My Scala version 2.11.2.
Worksheet I have been using:
https://github.com/lhohan/scala-pg/blob/0f1416a6c1d3e26d248c0ef2de404bab76ac4e57/src/main/scala/misc/MethodPassing.sc
Any help or pointers are kindly appreciated.
The problem is that you have two different methods that just happen to share the same name, e.g. "take2". When you try to use take2 you certainly aren't providing a function that can handle any argument type (as Any => A demands); you can't even handle the two types you want since they are two different methods!
In your original match statement you don't notice that the two methods are two methods that share the same name because the compiler fills in the correct method based on the argument type. There isn't a feature that says, "plug in the name I supply and then stick in different methods". (Well, you could do it with macros, but that's awfully complicated to avoid a little bit of repetition.)
Now the compiler is smart enough to make a function out of the method you want. So if you wrote
def execute[A](ids: Ids)(f1: UUID => A, f2: Long => A): A = ids match {
case Ids(_, Some(uuid)) => f1(uuid)
case Ids(Some(long), _) => f2(long)
}
you could then
def doSomething(ids: Ids) = execute[String](ids)(take2, take2)
which would reduce the repetition a bit.
Alternatively, you could write
import scala.util._
def take2(x: Long): String = (x % 100).toString.padTo(2, '0')
def take2(u: UUID): String = u.toString.take(2)

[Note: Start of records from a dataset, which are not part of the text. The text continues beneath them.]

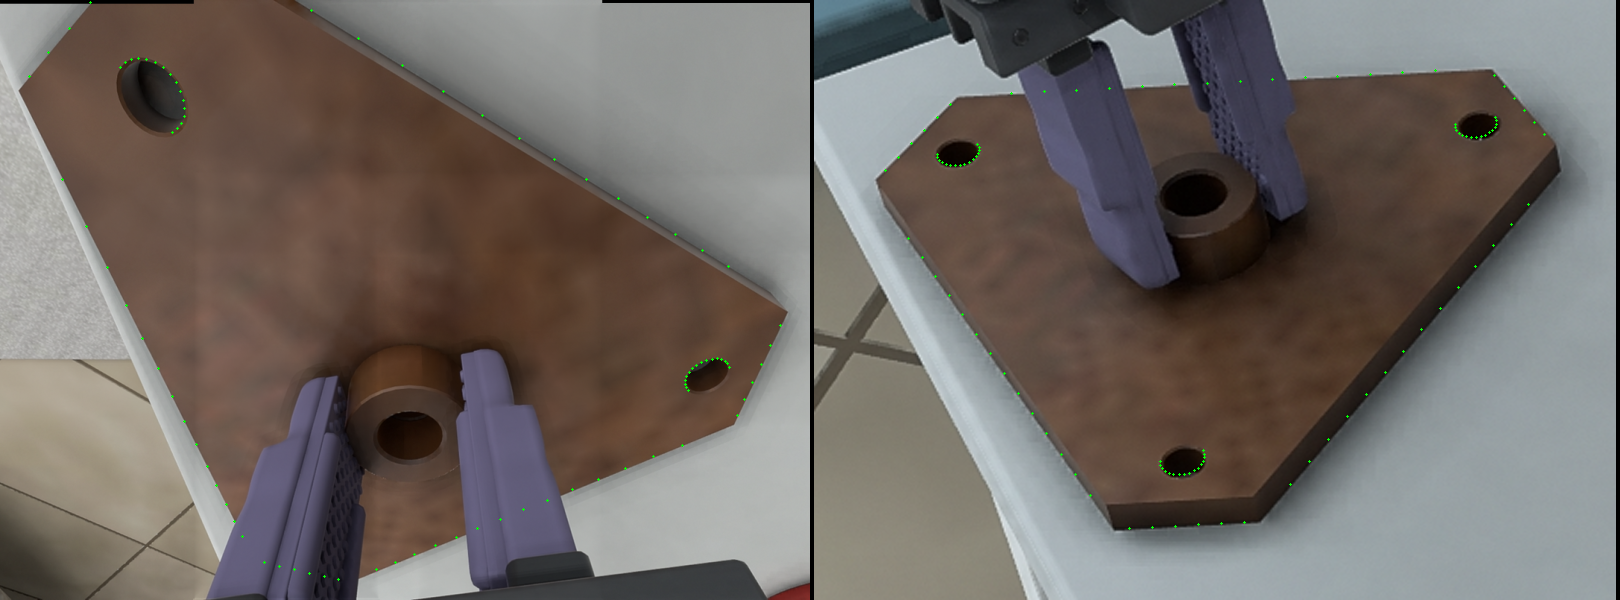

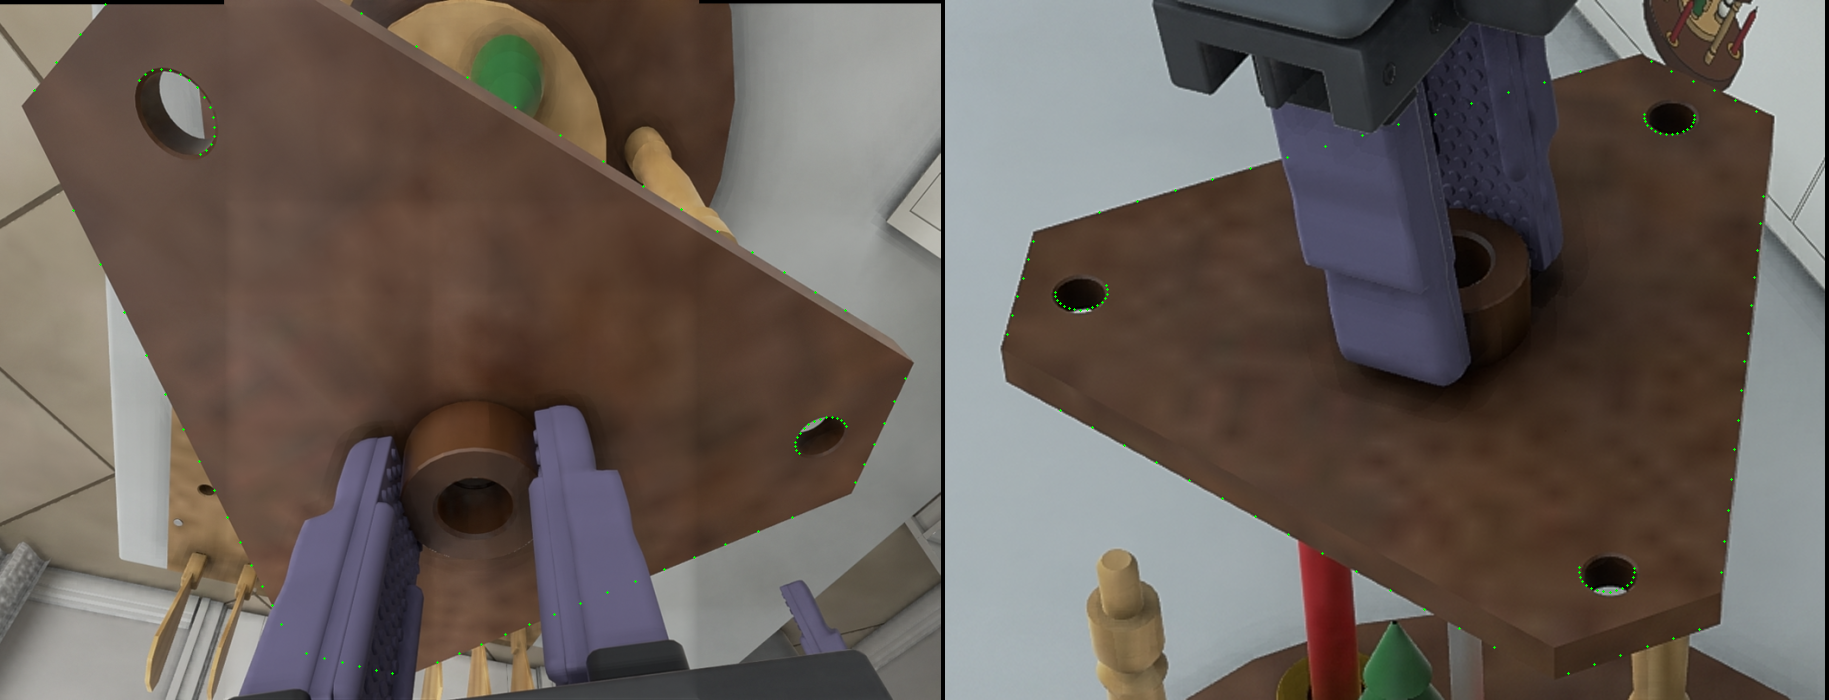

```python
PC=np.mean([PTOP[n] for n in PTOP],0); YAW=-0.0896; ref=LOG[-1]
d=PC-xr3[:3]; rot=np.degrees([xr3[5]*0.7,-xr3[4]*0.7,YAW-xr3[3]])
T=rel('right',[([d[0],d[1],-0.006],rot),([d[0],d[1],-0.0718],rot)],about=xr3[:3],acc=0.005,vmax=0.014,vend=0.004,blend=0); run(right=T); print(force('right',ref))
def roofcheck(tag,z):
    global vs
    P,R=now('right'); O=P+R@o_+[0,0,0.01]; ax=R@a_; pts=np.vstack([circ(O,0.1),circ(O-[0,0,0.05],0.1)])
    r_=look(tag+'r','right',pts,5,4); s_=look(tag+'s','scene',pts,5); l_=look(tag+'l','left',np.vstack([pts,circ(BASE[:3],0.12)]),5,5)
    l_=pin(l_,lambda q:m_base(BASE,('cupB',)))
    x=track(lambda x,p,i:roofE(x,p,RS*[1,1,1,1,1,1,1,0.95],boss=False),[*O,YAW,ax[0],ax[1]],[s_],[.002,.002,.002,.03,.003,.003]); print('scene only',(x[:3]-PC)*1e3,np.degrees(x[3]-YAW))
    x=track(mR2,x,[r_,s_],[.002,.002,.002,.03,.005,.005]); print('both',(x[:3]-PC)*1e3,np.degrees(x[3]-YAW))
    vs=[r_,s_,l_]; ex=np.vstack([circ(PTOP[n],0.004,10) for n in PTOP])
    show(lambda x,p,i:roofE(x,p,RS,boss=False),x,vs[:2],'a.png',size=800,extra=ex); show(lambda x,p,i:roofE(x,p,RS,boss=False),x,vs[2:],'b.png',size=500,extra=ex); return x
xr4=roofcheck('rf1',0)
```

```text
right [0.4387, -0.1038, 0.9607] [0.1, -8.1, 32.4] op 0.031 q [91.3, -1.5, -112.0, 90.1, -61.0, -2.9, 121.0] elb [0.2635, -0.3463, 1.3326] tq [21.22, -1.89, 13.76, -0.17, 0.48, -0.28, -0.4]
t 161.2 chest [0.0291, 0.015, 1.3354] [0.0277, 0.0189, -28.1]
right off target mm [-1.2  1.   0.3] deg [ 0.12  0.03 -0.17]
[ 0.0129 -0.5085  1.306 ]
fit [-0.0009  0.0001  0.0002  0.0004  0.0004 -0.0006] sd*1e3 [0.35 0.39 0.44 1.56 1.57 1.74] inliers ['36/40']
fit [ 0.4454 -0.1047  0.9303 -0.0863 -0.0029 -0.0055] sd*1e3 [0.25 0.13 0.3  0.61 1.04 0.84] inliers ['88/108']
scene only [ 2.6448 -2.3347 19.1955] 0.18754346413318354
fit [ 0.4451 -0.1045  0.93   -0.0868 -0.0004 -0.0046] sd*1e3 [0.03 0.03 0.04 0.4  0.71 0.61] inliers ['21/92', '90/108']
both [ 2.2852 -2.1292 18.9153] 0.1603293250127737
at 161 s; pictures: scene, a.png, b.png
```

def take2(ul: Either[UUID, Long]): String = ul match {
case Left(u) => take2(u)
case Right(l) => take2(l)
}
(be sure to use :paste if you try this out in the REPL so all three get defined together).
Then you write
def execute[A](ids: Ids)(f: Either[UUID, Long] => A): A = ids match {
case Ids(_, Some(uuid)) => f(Left(uuid))
case Ids(Some(long), _) => f(Right(long))
}
and the correct one of the three take2s will be used. (There is a runtime penalty associated with the extra boxing of the arguments, but I doubt that this is a performance-critical code path.)
There are other options as well--Shapeless, for instance, provides union types. Or you can do runtime pattern matching and throw an exception if you pass something that is neither UUID nor Long...but that is liable to be a recipe for trouble later.